When your firm decreases the debt in its capital


1. When your firm decreases the debt in its capital structure...

a. it will reduce financial risk.

b. it will reduce its unlevered beta.

c. it will reduce business risk.

2. Say your company's stock returns becomes less volatile than in the past and, as a result, beta falls. Then assuming all the other important variables are held constant...

a. it will be more difficult to obtain a positive NPV for capital investment projects.

b. there will be no impact on capital investment project evaluation.

c. capital investment projects your company evaluates will have higher NPVs.

3. If your firm wanted to avoid the formalities involved in a merger offer to another firm, or if you expected resistance by the target company's management to your merger offer, then you probably will...

a. ask the board of the target company to fire the current leadership team.

b. make a public tender offer for the shares of the target company.

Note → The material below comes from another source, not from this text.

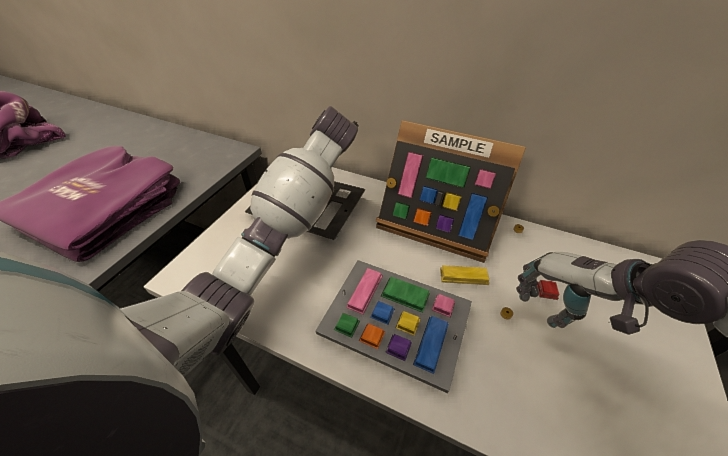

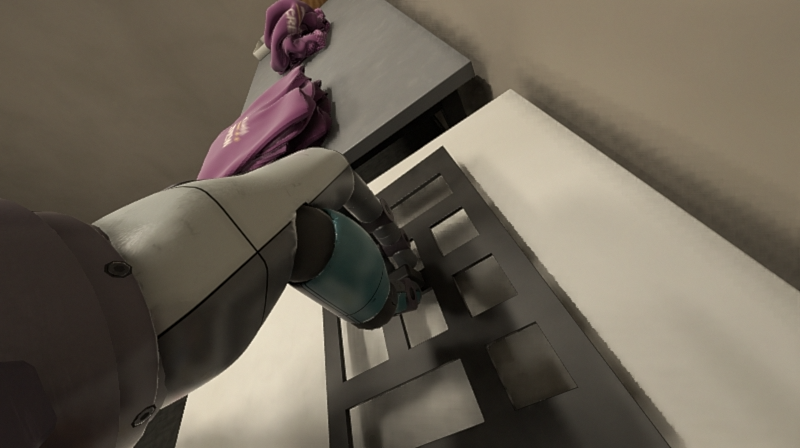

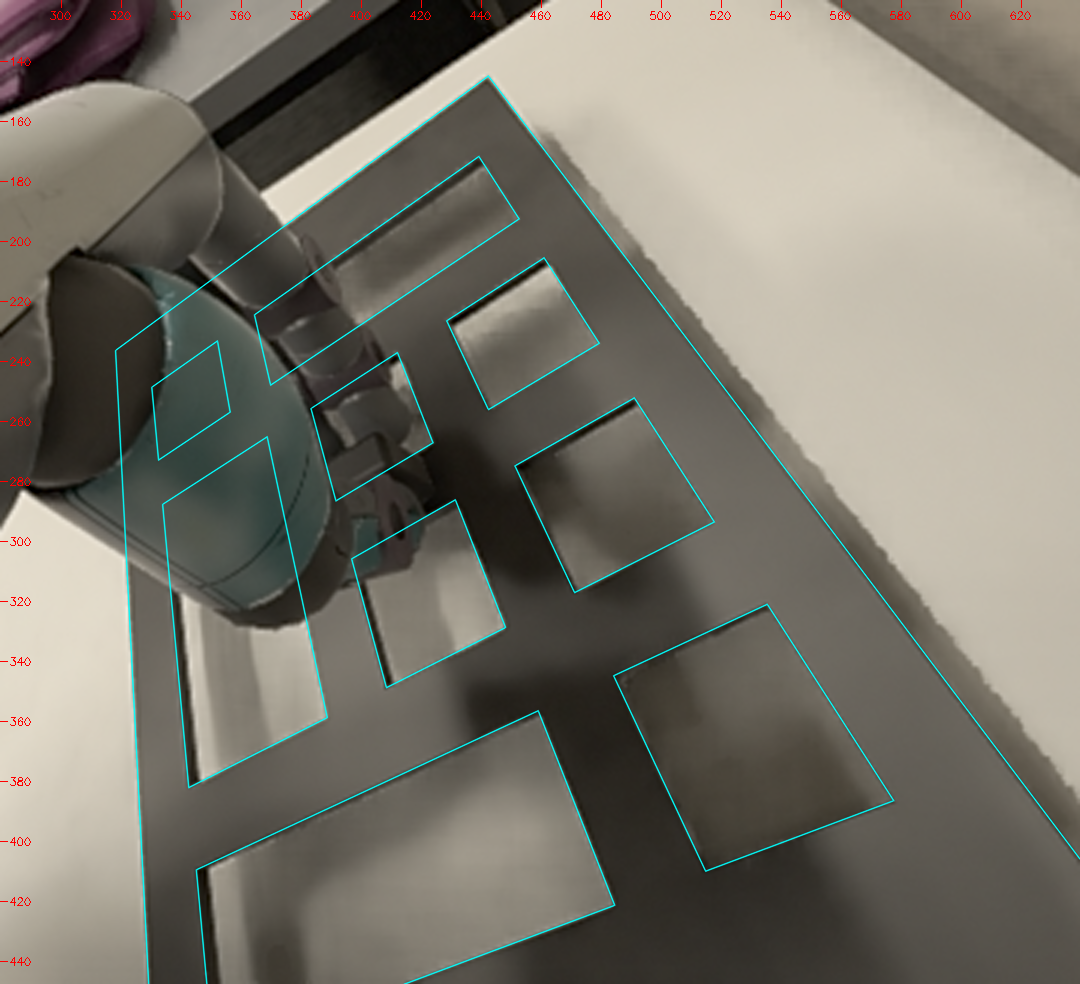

c. file for a merger exception with the SEC.

4. The proper way to determine an appropriate price for acquiring a firm is to...

a. project the additional cash flows resulting from the purchase, discount them back to PV using a cost of capital, and then add them up.

b. find the current market price of the target company's stock, multiply this by the number of shares outstanding to get market capitalization, or market value.

c. use the target company's current price/earnings ratio and multiply this by the company's current net income.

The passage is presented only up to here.